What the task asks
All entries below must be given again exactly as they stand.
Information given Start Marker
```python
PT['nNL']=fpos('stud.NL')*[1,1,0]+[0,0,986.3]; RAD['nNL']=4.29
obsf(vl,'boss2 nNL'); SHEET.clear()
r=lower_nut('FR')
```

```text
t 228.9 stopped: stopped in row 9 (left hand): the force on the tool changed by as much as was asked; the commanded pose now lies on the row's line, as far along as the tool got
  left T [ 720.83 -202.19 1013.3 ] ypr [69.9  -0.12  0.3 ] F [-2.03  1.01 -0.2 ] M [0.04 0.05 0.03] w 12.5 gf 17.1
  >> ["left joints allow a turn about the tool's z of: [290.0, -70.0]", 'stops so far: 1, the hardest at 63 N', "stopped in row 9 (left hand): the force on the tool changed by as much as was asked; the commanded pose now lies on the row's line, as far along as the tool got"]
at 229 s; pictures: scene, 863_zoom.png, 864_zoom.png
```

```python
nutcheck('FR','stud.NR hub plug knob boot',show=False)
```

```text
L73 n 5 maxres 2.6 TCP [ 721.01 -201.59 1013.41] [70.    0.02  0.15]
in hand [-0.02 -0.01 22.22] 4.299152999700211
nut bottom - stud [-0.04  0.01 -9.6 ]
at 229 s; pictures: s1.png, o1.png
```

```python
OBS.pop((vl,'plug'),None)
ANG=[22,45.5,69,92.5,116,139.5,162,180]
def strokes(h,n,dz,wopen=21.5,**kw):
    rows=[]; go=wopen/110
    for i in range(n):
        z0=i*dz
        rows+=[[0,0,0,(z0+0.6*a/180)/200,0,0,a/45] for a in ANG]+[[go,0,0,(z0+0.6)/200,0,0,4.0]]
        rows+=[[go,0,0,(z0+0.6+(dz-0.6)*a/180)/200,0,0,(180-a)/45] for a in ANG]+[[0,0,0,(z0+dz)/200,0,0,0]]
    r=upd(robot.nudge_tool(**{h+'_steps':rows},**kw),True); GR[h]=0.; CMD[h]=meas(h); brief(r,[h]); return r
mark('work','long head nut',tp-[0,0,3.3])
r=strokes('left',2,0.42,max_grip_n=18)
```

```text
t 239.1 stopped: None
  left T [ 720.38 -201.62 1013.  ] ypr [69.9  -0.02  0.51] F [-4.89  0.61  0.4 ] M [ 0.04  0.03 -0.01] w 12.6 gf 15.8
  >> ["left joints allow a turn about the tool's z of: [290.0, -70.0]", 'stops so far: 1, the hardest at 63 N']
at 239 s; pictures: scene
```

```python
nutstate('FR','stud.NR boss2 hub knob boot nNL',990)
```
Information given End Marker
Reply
```python
PT['nNL']=fpos('stud.NL')*[1,1,0]+[0,0,986.3]; RAD['nNL']=4.29
obsf(vl,'boss2 nNL'); SHEET.clear()
r=lower_nut('FR')
```

```text
t 228.9 stopped: stopped in row 9 (left hand): the force on the tool changed by as much as was asked; the commanded pose now lies on the row's line, as far along as the tool got
  left T [ 720.83 -202.19 1013.3 ] ypr [69.9  -0.12  0.3 ] F [-2.03  1.01 -0.2 ] M [0.04 0.05 0.03] w 12.5 gf 17.1
  >> ["left joints allow a turn about the tool's z of: [290.0, -70.0]", 'stops so far: 1, the hardest at 63 N', "stopped in row 9 (left hand): the force on the tool changed by as much as was asked; the commanded pose now lies on the row's line, as far along as the tool got"]
at 229 s; pictures: scene, 863_zoom.png, 864_zoom.png
```

```python
nutcheck('FR','stud.NR hub plug knob boot',show=False)
```

```text
L73 n 5 maxres 2.6 TCP [ 721.01 -201.59 1013.41] [70.    0.02  0.15]
in hand [-0.02 -0.01 22.22] 4.299152999700211
nut bottom - stud [-0.04  0.01 -9.6 ]
at 229 s; pictures: s1.png, o1.png
```

```python
OBS.pop((vl,'plug'),None)
ANG=[22,45.5,69,92.5,116,139.5,162,180]
def strokes(h,n,dz,wopen=21.5,**kw):
    rows=[]; go=wopen/110
    for i in range(n):
        z0=i*dz
        rows+=[[0,0,0,(z0+0.6*a/180)/200,0,0,a/45] for a in ANG]+[[go,0,0,(z0+0.6)/200,0,0,4.0]]
        rows+=[[go,0,0,(z0+0.6+(dz-0.6)*a/180)/200,0,0,(180-a)/45] for a in ANG]+[[0,0,0,(z0+dz)/200,0,0,0]]
    r=upd(robot.nudge_tool(**{h+'_steps':rows},**kw),True); GR[h]=0.; CMD[h]=meas(h); brief(r,[h]); return r
mark('work','long head nut',tp-[0,0,3.3])
r=strokes('left',2,0.42,max_grip_n=18)
```

```text
t 239.1 stopped: None
  left T [ 720.38 -201.62 1013.  ] ypr [69.9  -0.02  0.51] F [-4.89  0.61  0.4 ] M [ 0.04  0.03 -0.01] w 12.6 gf 15.8
  >> ["left joints allow a turn about the tool's z of: [290.0, -70.0]", 'stops so far: 1, the hardest at 63 N']
at 239 s; pictures: scene
```

```python
nutstate('FR','stud.NR boss2 hub knob boot nNL',990)
```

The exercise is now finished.